1426 La conversion au Christ, la nouvelle naissance du Baptême, le don de l’Esprit Saint, le Corps et le Sang du Christ reçus en nourriture, nous ont rendu " saints et immaculés devant lui " (Ep 1, 4), comme l’Église elle-même, épouse du Christ, est " sainte et immaculée devant lui " (Ep 5, 27). Cependant, la vie nouvelle reçue dans l’initiation chrétienne n’a pas supprimé la fragilité et la faiblesse de la nature humaine, ni l’inclination au péché que la tradition appelle la concupiscence, qui demeure dans les baptisés pour qu’ils fassent leurs preuves dans le combat de la vie chrétienne aidés par la grâce du Christ (cf. DS 1515). Ce combat est celui de la conversion en vue de la sainteté et de la vie éternelle à laquelle le Seigneur ne cesse de nous appeler (cf. DS 1545 ; LG 40).
Pour approfondir :
Traité de saint Augustin sur l’évangile de Jean
Qu’ils fassent attention, ceux qui dans le Seigneur aiment sa bonté, et qu’ils craignent sa vérité. Le Seigneur est, en effet, doux et droit. Tu aimes qu’il soit doux, crains parce qu’il est droit. Dans sa bonté, il a dit : Je me suis tu, mais, parce qu’il est juste, il a ajouté : Me tairai-je toujours ? Le Seigneur est miséricordieux et compatissant, oui, c’est vrai ; ajoute encore : lent à la colère, ajoute encore : et débordant de miséricorde, mais crains ce qui est dit en dernier lieu : et plein de vérité. Ceux, en effet, qu’il supporte maintenant comme pécheurs, il les jugera comme ayant méprisé ses offres. Le Seigneur est bon, le Seigneur est lent à la colère, le Seigneur est miséricordieux, mais le Seigneur aussi est juste et le Seigneur est plein de vérité.
Il t’accorde le temps de te corriger, mais tu aimes mieux jouir de ce délai que de te réformer. Tu as été méchant hier, sois bon aujourd’hui ; tu as passé cette journée dans le mal, demain au moins change de conduite.
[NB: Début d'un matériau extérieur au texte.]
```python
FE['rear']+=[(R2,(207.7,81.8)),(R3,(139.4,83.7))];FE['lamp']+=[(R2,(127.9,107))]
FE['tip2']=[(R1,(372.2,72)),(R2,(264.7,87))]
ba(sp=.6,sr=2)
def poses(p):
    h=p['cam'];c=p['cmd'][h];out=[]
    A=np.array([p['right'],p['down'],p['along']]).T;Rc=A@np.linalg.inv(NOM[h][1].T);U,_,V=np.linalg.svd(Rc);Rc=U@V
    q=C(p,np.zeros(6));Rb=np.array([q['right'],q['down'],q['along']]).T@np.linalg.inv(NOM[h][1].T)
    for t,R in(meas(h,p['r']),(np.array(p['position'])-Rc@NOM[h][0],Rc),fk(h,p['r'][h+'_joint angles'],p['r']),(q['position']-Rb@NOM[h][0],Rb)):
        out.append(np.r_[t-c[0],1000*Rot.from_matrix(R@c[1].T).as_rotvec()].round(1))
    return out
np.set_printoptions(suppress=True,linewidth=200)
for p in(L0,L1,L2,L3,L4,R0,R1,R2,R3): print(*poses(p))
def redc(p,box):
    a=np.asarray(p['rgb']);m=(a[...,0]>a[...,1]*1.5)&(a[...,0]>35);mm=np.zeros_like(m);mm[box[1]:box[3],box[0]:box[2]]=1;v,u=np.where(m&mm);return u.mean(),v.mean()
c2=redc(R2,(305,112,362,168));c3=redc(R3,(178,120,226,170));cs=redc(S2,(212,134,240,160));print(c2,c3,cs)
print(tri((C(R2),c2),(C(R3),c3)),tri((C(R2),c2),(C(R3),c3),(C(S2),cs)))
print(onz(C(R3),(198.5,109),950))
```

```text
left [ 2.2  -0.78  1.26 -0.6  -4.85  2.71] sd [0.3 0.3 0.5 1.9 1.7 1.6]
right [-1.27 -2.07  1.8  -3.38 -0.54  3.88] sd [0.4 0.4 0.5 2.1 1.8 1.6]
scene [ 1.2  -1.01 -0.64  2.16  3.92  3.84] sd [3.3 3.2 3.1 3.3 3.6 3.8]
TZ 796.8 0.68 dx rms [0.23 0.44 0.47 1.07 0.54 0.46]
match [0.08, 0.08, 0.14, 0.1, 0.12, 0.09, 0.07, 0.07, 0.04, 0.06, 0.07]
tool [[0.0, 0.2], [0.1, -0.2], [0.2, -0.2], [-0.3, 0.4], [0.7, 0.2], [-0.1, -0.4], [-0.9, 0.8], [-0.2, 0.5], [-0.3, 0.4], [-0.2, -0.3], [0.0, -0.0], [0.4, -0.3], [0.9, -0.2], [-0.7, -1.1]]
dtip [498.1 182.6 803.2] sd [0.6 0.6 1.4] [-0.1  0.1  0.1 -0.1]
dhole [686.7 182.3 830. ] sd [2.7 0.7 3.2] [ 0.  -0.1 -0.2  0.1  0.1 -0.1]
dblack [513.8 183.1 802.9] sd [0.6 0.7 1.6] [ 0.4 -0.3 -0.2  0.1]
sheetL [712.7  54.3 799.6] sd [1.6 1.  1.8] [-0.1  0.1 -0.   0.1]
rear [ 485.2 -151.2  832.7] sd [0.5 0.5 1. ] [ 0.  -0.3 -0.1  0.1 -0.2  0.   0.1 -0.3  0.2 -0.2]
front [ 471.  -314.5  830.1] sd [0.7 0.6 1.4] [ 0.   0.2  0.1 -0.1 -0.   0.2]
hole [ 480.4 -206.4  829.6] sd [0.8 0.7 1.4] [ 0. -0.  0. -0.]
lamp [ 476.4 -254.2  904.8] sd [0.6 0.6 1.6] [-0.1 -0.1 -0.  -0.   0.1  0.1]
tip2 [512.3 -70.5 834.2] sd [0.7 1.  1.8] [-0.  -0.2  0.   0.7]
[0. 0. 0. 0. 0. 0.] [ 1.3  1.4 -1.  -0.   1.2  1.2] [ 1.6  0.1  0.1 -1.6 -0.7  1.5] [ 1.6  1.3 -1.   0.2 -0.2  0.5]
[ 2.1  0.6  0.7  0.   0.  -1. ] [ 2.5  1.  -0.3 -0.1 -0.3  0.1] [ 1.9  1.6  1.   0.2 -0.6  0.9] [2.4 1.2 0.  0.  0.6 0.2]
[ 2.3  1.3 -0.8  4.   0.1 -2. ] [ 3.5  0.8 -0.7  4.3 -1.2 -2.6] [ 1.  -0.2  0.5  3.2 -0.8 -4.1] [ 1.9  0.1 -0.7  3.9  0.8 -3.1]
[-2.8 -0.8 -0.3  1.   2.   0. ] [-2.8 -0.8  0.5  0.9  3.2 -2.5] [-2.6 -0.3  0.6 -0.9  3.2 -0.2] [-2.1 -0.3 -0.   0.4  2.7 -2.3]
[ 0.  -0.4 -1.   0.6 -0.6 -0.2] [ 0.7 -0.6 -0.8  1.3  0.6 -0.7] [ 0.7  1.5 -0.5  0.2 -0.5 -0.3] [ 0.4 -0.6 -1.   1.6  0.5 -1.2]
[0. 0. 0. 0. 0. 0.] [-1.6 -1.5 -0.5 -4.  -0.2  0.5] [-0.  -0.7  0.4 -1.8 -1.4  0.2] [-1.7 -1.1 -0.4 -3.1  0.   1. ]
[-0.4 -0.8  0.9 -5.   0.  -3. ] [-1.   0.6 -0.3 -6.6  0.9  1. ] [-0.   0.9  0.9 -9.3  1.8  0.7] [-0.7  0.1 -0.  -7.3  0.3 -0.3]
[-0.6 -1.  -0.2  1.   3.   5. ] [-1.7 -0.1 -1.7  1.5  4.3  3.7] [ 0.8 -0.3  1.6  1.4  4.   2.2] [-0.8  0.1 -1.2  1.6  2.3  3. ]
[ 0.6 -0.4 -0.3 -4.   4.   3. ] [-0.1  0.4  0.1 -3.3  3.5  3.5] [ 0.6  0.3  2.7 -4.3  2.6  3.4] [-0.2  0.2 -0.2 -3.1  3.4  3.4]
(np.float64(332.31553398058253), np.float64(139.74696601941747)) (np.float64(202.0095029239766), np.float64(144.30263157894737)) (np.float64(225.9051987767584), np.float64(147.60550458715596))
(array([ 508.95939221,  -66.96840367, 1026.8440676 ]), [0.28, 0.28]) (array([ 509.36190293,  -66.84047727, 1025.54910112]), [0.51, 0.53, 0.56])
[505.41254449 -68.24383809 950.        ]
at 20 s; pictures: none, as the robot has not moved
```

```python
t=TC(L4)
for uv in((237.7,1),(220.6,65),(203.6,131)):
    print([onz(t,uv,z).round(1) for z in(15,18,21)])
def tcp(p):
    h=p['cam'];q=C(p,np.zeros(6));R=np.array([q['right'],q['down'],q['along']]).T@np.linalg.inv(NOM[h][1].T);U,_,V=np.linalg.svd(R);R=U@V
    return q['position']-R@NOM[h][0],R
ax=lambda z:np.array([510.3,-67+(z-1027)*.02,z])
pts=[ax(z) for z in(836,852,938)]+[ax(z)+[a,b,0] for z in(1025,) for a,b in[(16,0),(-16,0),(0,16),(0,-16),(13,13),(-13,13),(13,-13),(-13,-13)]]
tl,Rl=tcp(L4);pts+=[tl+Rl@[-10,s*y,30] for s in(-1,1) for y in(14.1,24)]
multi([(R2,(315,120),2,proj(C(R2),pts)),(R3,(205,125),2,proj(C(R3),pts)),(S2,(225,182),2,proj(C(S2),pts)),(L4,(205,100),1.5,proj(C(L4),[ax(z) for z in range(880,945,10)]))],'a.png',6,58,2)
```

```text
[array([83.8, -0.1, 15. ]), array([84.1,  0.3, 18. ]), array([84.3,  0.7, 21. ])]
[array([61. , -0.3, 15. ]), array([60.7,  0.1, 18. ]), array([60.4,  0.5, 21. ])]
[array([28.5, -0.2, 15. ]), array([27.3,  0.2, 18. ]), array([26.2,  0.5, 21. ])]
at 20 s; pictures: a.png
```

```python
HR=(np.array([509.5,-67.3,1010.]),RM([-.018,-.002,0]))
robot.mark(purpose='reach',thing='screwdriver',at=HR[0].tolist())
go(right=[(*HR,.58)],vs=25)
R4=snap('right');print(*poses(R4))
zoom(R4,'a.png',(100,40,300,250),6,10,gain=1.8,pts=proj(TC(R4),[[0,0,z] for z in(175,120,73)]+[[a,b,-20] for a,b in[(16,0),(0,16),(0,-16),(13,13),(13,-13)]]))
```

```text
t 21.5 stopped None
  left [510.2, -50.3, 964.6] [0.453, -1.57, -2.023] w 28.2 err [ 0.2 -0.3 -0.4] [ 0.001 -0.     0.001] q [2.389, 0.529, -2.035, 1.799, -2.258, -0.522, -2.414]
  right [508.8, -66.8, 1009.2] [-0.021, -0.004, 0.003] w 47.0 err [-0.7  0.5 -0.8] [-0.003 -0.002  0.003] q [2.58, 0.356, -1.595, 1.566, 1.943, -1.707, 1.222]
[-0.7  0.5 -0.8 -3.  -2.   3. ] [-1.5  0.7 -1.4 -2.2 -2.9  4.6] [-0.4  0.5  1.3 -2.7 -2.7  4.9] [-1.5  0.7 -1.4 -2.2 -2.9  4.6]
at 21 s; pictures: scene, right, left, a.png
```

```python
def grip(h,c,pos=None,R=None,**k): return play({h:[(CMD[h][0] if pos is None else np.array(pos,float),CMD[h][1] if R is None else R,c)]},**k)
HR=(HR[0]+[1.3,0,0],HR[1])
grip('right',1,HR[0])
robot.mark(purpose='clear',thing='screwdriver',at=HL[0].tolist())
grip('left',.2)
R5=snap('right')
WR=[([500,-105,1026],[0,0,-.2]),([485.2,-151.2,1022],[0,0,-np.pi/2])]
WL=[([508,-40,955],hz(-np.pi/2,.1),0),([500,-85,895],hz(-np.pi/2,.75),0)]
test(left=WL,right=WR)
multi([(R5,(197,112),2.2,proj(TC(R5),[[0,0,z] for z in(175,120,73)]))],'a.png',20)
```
Tu attends toujours et tu te promets beaucoup de la miséricorde de Dieu, comme si celui qui t’avait promis le pardon dans la pénitence t’avait promis encore une vie plus longue. Comment sais-tu ce que te réserve demain ? Tu as raison de dire en ton cœur : « Quand je me corrigerai, Dieu me remettra tous mes péchés ». Nous ne pouvons pas nier que Dieu a promis son pardon à ceux qui se corrigent et se convertissent. En réalité, dans le Prophète où tu me lis que Dieu a promis le pardon à celui qui se corrige, tu ne me lis pas qu’il t’a promis une vie longue.
Les hommes se trouvent donc en danger des deux côtés, en espérant comme en désespérant, deux choses opposées, deux sentiments contraires. Qui est trompé par son espoir ? Celui qui dit : « Dieu est bon, Dieu est miséricordieux ; je puis faire ce qui me plaît, ce qui m’est agréable ; je vais lâcher les rênes à mes passions, je vais satisfaire les désirs de mon âme. Pourquoi ? Parce que Dieu est miséricordieux, parce que Dieu est bon, parce que Dieu est rempli de bienveillance ». C’est par l’espoir que ceux-ci se trouvent en danger. Mais ils s’y trouvent par le désespoir, ceux qui, après être tombés dans des péchés graves, s’imaginent qu’ils ne peuvent plus leur être pardonnés s’ils se repentent, se considèrent comme destinés sûrement à la damnation et se disent en eux-mêmes : « Voilà que nous allons être condamnés ; pourquoi ne pas faire ce que nous voulons ? ».